Stanton had long believed that “radical reform must start in our homes, in our nurseries, in ourselves,” rather than in conventions. She used the same rationale to go lecturing that she had used to stay home. Now Stanton wanted to take women’s rights into the homes and lives of the American people. She thrived in her self-made role as agitator and propagandist. As she had declared in the final issue of the
Revolution
, she intended to spend her future “teaching woman her duties to herself.”
49
She began by enhancing her own independence, by becoming physically and financially independent.
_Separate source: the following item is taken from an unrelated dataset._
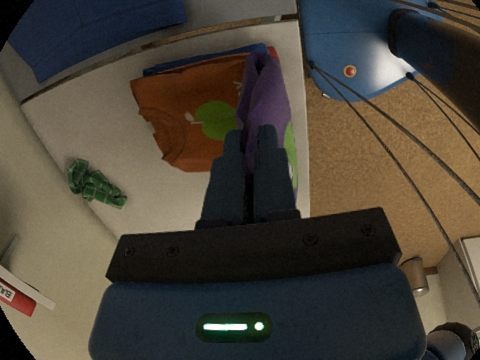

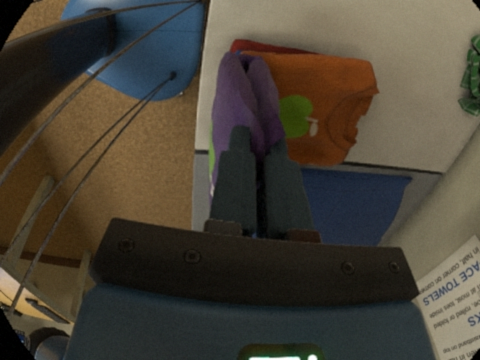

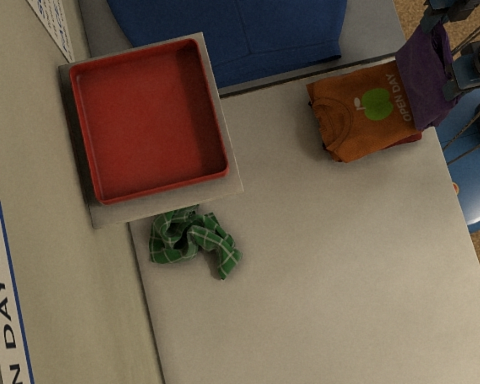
A typical lyceum tour might take Stanton to three dozen cities and small towns in six weeks, then back to Chicago or St. Louis or New York to start again. She crossed the Mississippi several times each season. She usually spoke once a day and twice on Sundays. When she had an afternoon free, she liked to meet alone with the women of a community. Speaking at night, she traveled by day or through the night. In a letter written to her daughter Margaret in 1872, Stanton described her routine.
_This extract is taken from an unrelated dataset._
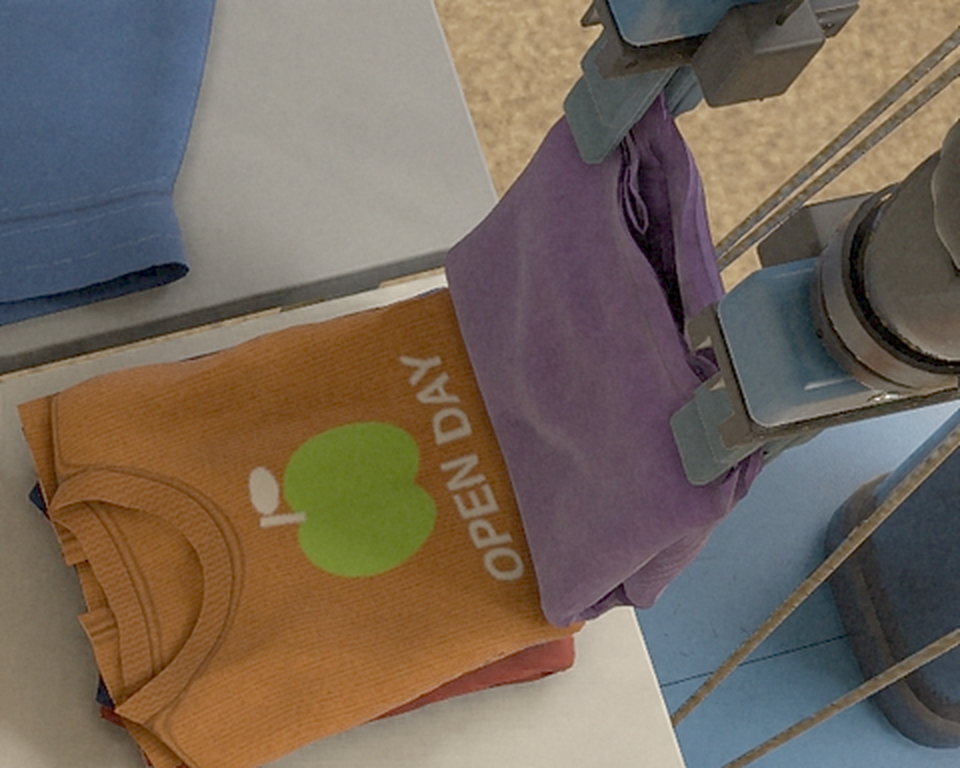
Imagine me today sitting in a small, comfortable room in the railroad hotel about a half mile from this little Minnesota town where I do not know a soul. But as everybody is polite and attentive, I suppose they all know me. I spoke last evening [in Iowa] and in order to reach here . . . I was obliged to leave at midnight. So after my lecture I had an oyster supper, packed up my finery, and all ready to start, took a short nap on the sofa. I was called at two, but as the horses were sick and I was the only guest going . . . westward, I was toted, I and my baggage, in a little cart drawn by a mule through a fearful snow storm, the wind cutting like particles of glass. Having arrived safely at the depot, a good natured overgrown boy deposited me and mine beside a redhot stove. Learning . . . that the train was two hours behind, I rolled my cloak up for a pillow, lay down on the bench, and went to sleep. . . . In due time I was awakened . . . tickets bought, valise checked and I transferred to a sleeping car, where . . . I at once “flopped” asleep again, without even taking my bonnet off. At eight, I was roused . . . for this place, where, it being Sunday, the train lies over. So I ordered a fire, washed my face, ate breakfast, undressed regularly, went to bed and slept soundly until one, when I arose, took a sponge bath, had dinner, read all the papers I could procure and now sit down
to answer your letter. . . . You ask if it is not lonely traveling as I do. It is indeed . . . but you see, dearest, [having Hattie with me] would double my expenses, and as I am so desirous of making money for the household, I must practice economy in some direction. And above all considerations of loneliness and fatigue, I feel that I am doing an immense amount of good in rousing women to thought and inspiring them with new hope and self-respect, that I am making the path smoother for you and Hattie and all the other dear girls.
50

 

The lyceum was a vigorous undertaking for a woman in her late fifties. Travel through the West was still undependable, sometimes arduous, occasionally fraught with hardship. One winter when heavy snows closed the railroads, Mrs. Stanton hired a sleigh. Bundled in furs, she traveled forty to fifty miles a day in subzero cold to keep her engagements. On another occasion, when her Mississippi ferry was stranded on ice for hours, she entertained the passengers with selections from her speeches. When the trains were running, she often traveled all night. She had to put up with foul weather, unreliable transportation, irregular meals, uncomfortable hotels, and a demanding itinerary. Wherever she was on the lyceum circuit, she cultivated her knack for falling asleep anywhere.